I just can't get over it, though. All my fears amount to nothing. They are a zero in God's eyes. WOW. Double WOW. Nothing. Dad dying. There needs to be no fear. Ministry not happening. No fear. What a great revelation. I'm fairly sure I've been at this place before, but it's never felt this good. No, I've never stood in this spot before with the turmoil around me and decided to step out of it and into peace. I've never been up against this much at once. So...really I never have been here before.

It's like a little Welcome Home, Kristin party. Welcome Home. Welcome to where Jesus's Spirit lives. Evidence #1: Peace. Now, where's the love? (wink, wink....we all know where...now don't we? weather forecast sunny tomorrow.)

Night!

3 comments:

Anonymous said...

mI really look forward to reading your blogs. Thank you Kristin. Your life is one to be cherished as all should be, so even if it's out of that which rooted painfully not wanted. It's turned into something beautiful and encouraging.... and a source of light/hope for me.
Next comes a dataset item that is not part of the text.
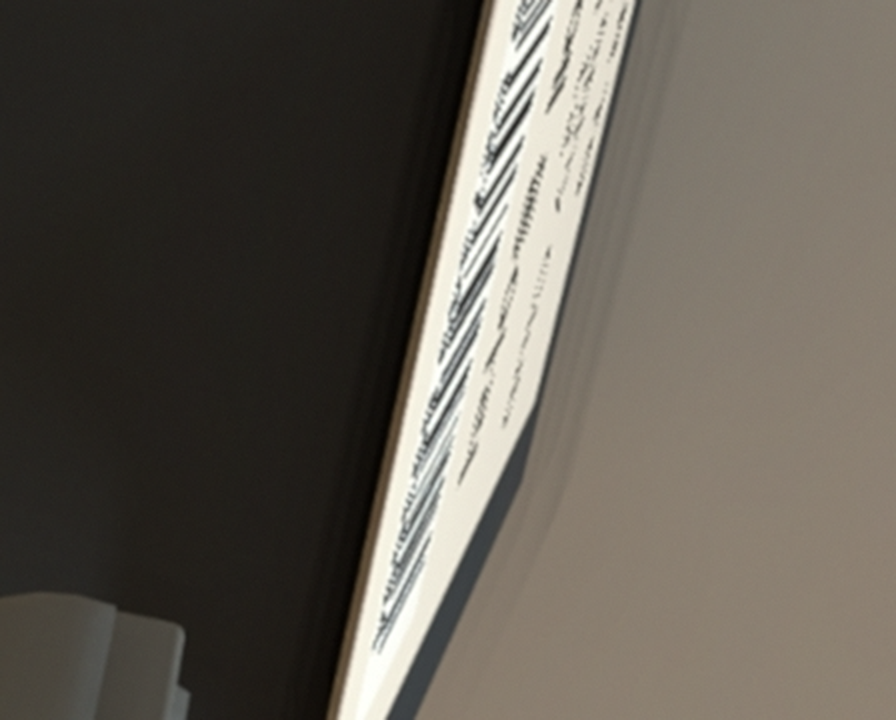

... Sunny huh? I'm jealous! :) but it's your story.. your season... God's timing and wonderful plan and Glory. AMEN!

Kristin said...

well whoever you are...thanks for reading and encouraging me to write. bless you!

Stacey said...

I'm so thankful you've been freed from that. I'm sure it will take a continual laying down...especially when new fears crop up. But I'm praising God today for you and for his working and goodness in your life.